曾经有人说过这样的话:心灵纯洁之人,生活总是充满甜蜜和喜悦。这次回老家,看到姐夫从园子里给我拔下一些蔬菜:根儿上带着泥土的大葱、油菜、芫荽、冬瓜……噢,好激动,视若珍宝般喜欢。葱白儿白得如玉,葱叶儿绿得如翡翠,芫荽好香啊,冬瓜上都还带着白霜……
邻居老蔫儿叔的母亲今年102岁了,还硬朗得能烧火做饭。老蔫叔也快70了,都当了爷爷。想起小的时候,一放学,哪怕绕个弯儿,我也要去看她家的小菜园儿。隔着栅栏,菜园里充盈着生机。那些菜似乎都无拘无束了,饱满地要掉落、要炸开、要跑出来。我喜欢老蔫儿母亲侍弄园子的样子,喜欢她会过日子,喜欢她勤劳、好性子、好干净,还感到她很有智慧。

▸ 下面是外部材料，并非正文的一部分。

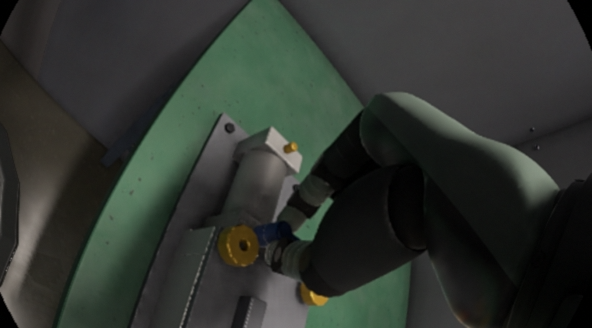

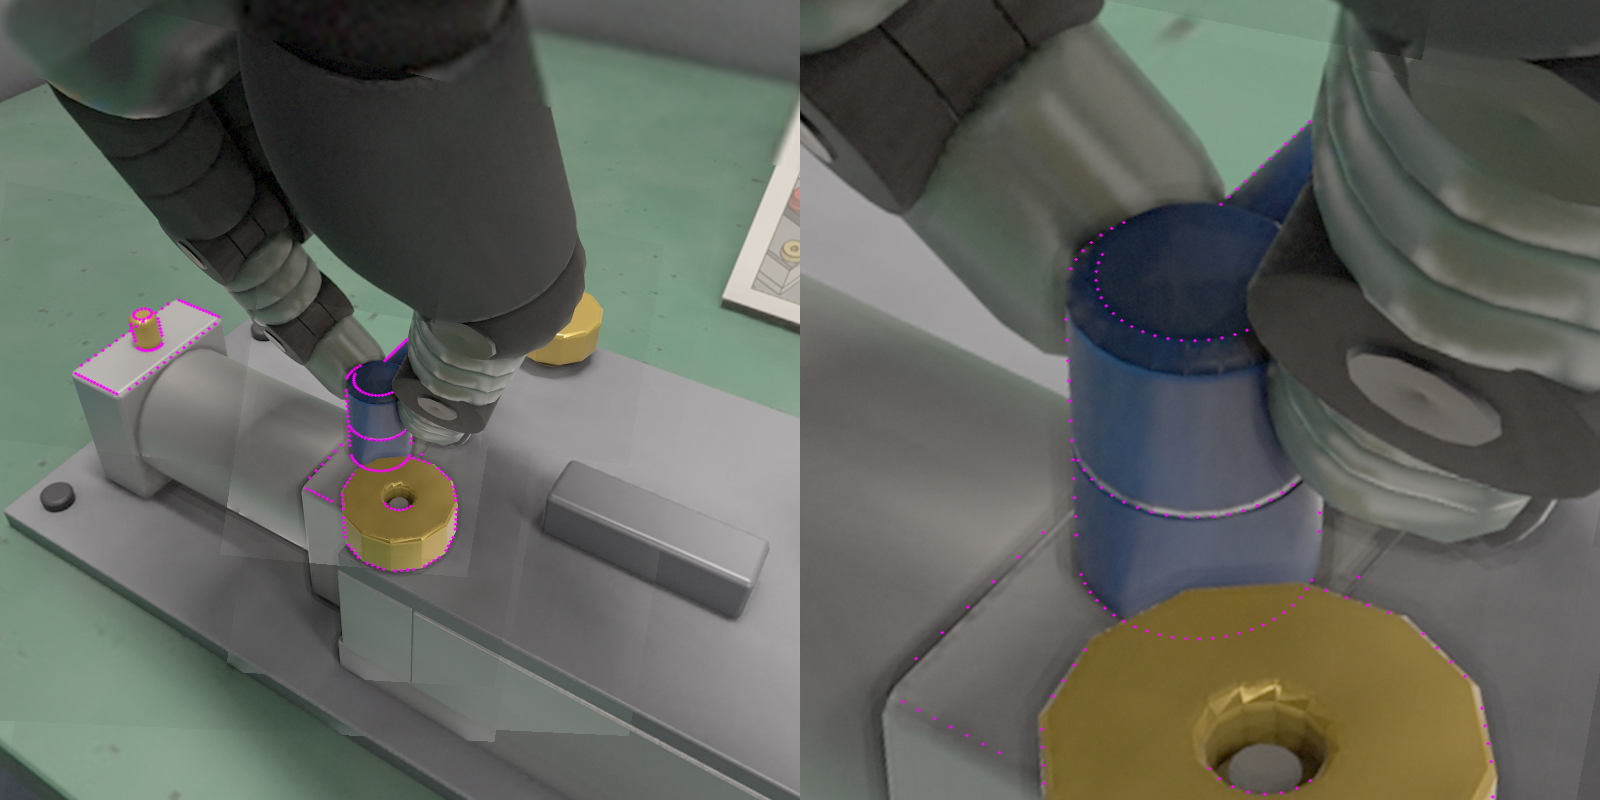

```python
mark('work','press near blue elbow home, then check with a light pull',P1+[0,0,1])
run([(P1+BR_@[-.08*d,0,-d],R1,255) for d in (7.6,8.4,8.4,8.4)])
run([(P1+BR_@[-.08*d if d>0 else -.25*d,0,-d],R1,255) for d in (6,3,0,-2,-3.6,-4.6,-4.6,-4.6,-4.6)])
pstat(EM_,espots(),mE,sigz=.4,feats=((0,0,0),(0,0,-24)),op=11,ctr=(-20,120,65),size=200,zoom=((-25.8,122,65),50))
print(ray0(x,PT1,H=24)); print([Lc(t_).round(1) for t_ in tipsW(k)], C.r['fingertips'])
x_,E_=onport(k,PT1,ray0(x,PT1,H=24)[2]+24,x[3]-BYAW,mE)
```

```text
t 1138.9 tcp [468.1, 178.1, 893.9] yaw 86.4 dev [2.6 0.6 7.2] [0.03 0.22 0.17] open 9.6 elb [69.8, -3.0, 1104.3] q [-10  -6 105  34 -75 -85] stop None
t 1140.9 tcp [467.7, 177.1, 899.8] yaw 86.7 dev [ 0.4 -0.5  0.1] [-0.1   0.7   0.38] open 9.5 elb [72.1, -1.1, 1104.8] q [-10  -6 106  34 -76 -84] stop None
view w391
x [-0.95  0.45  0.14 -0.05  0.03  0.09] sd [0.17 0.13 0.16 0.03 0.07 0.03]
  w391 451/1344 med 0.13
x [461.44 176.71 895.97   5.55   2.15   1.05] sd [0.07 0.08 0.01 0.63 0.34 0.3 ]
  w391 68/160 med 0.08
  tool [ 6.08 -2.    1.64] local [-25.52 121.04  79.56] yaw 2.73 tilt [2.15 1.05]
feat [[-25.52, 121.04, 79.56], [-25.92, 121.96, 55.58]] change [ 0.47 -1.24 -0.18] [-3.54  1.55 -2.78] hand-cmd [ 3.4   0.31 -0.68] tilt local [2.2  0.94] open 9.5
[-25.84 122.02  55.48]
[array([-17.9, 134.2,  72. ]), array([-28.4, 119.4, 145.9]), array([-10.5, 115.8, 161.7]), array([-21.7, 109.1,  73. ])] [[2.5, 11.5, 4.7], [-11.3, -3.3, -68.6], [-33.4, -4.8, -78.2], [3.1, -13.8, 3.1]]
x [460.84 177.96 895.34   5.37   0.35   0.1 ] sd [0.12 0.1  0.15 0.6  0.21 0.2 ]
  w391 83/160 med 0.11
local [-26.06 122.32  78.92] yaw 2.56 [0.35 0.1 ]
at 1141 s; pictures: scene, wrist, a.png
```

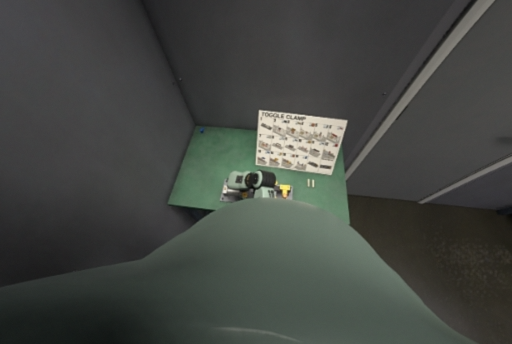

春天里,看到她把井里的水打上来,提着桶一瓢一瓢地浇在地里。夏天,她家院子里那棵老沙果树挂满果实,枝叶形态就像一位露胸待哺的母亲,馋得我们都急不可耐了。秋天,那些围着栅栏种的一圈向日葵熟了,她把那些每天追着太阳转的向日葵脑袋晾在太阳底下,等晾干了,她就坐在院子里剥瓜子。有一天,她亲手摘了两个大个的西葫芦,用擦板擦啊,擦出的馅和上油、盐,蒸了一锅素馅大包子,包子皮儿白里透黄,是白面和玉米面两掺的。入冬时节,她把大白菜🥬一棵棵捆扎起来,放进菜窖,那大白菜成熟得每一棵都如同一个大胖小子。她还养了几只鸡儿,于是院子里经常传出咯咯哒的鸡下蛋的报喜声。

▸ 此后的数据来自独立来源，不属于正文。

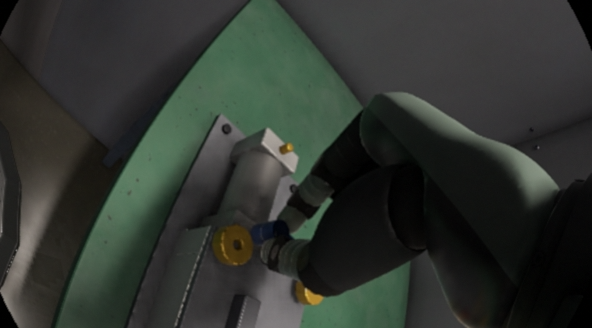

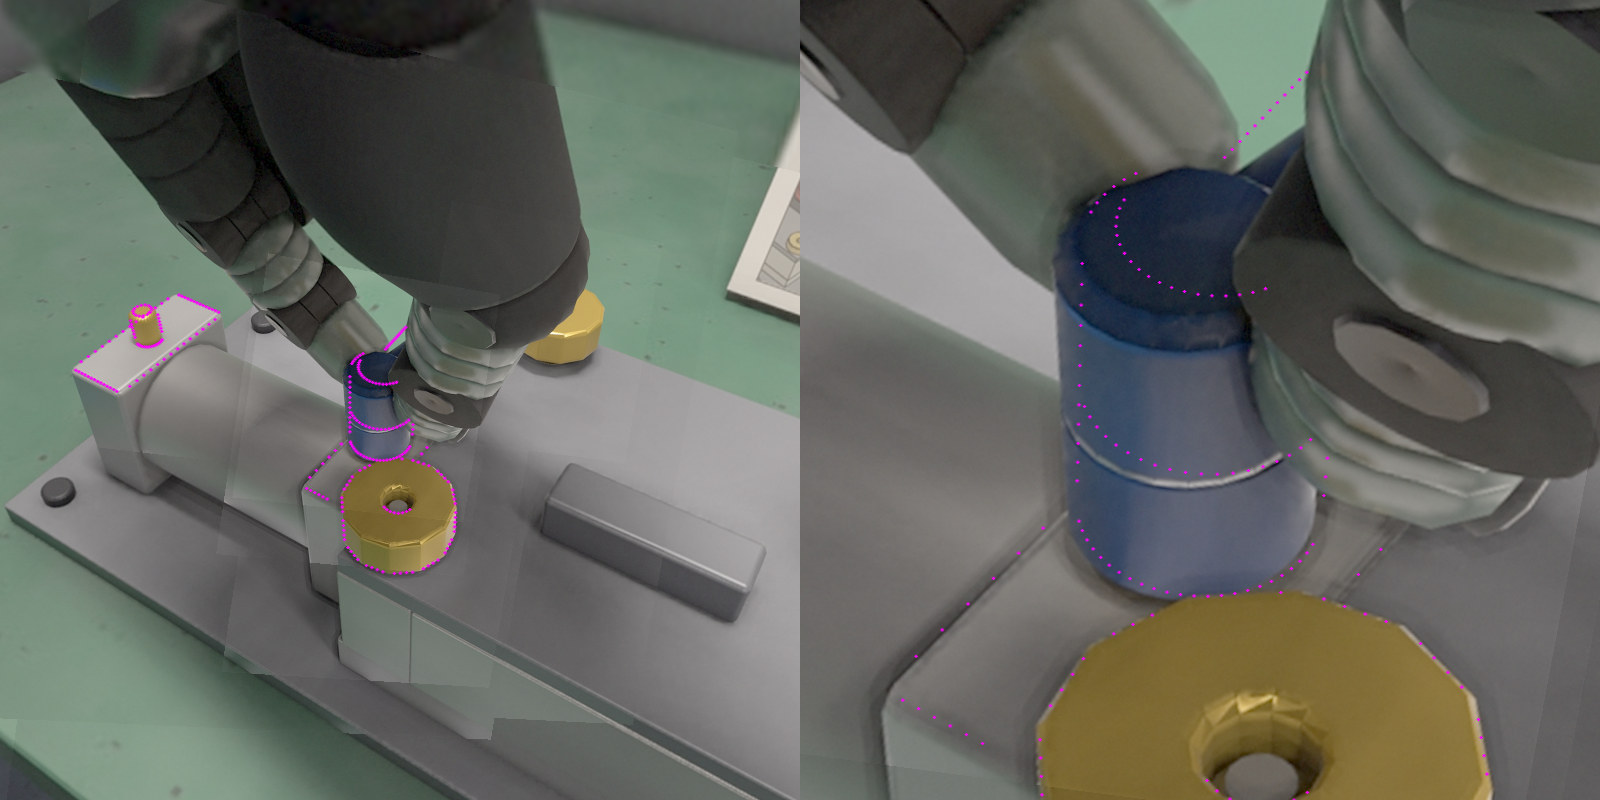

老蔫儿是她唯一的儿子,她就生了这么一个孩子,是她35岁时才生的。儿子不到4岁的时候丈夫就去世了,她一个人带着孩子下地劳分(在生产队劳动挣工分)、苦熬岁月。她儿子之所以叫老蔫儿,是因为天生体弱,面黄肌瘦,好像一阵风就能把他吹跑似的。为此她也是想尽办法,找偏方、喝中药,可儿子终究还是没精打采,整天蔫蔫的,到底得的什么病谁也不知道。她想,那就不吃药了吧,不是吃饭不香吗,那我就天天给他做好吃的。她发现孩子吃胡萝卜还行,就在园子里种了很多胡萝卜。她把胡萝卜蒸了吃、炖汤吃、炒着吃。渐渐地,老蔫儿稍胖了,面色也带一点红润了,精神头儿也足了些,当然也就不再那么蔫了。再后来老蔫还娶上了媳妇儿,还给她生了一对儿孙子和孙女。当人们问到:“老蔫,你的病怎么好的?”老蔫回答说:“吃人参。”你家买得起人参?”“我娘种的呗!”

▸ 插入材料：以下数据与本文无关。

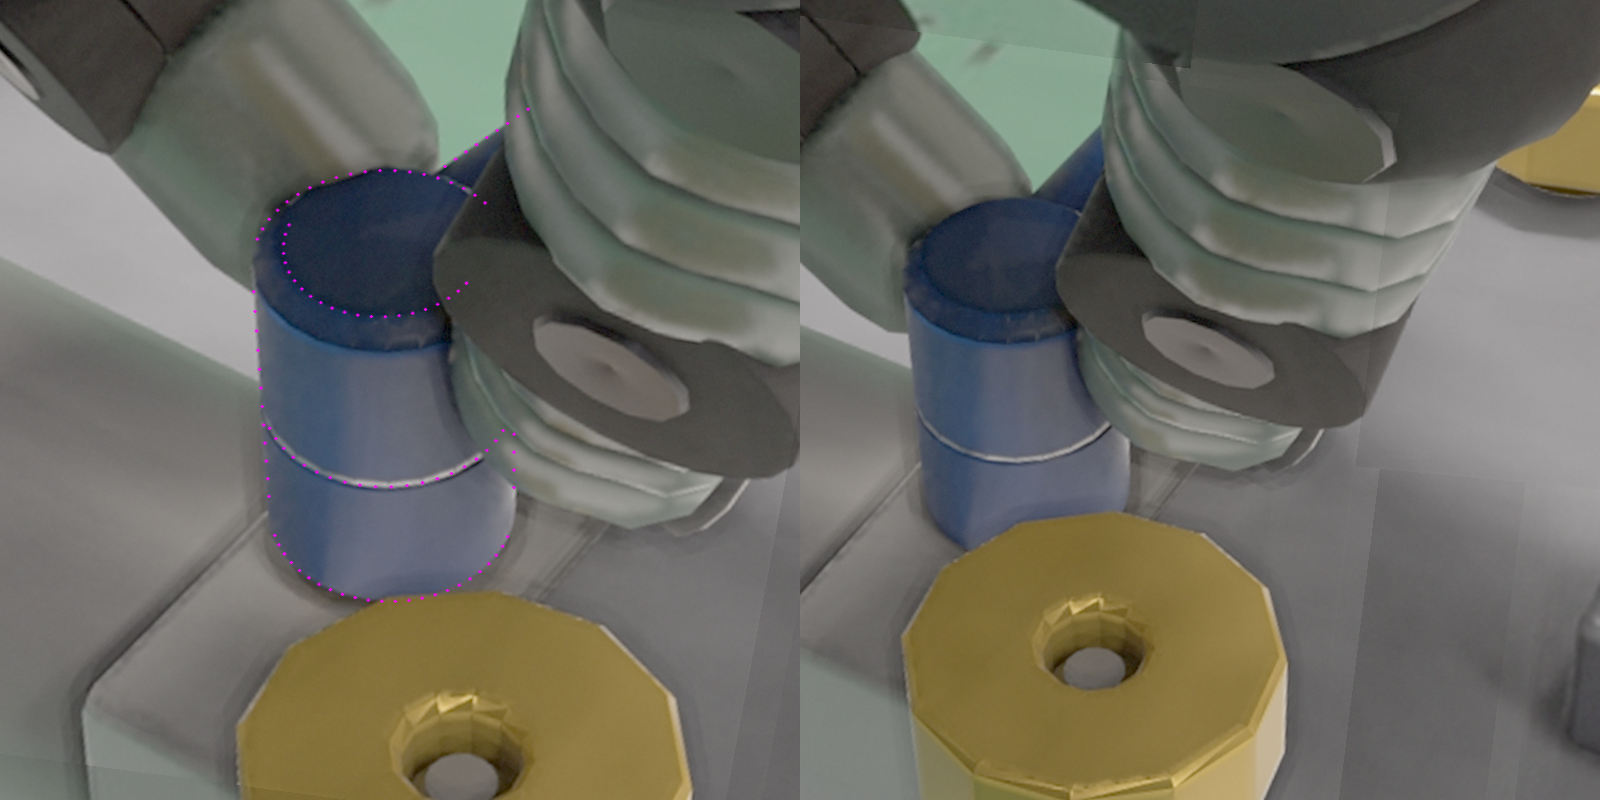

八月十五的糖饼不是一家人,不进一家门。老蔫儿的媳妇儿也是个过日子人。或许也是因为受婆婆勤俭持家的影响吧。婆婆主内她主外,在生产队里挣的工分跟男劳力一样多,还不多言不多语,到家啥也不挑,啥也不嫌,从没听到他们家打过架,拌过嘴。时间长了,人们心中渐渐地对这位老太太、对这一家人产生了许多敬畏。曾经的孤儿寡母,日子却过得有模有样,堂堂正正,儿孙满堂。小菜园独一无二,吃喝从来不愁。人们分析老太太为啥能活这么大岁数,原因是她会过日子,把干活当做享受,随遇而安,从不骂人,也不骂狗、骂鸡、骂鸭,一生都没有过抱怨……
这个老太太,她的心跟她家的玻璃窗一样透亮,她就是这个家的脊梁。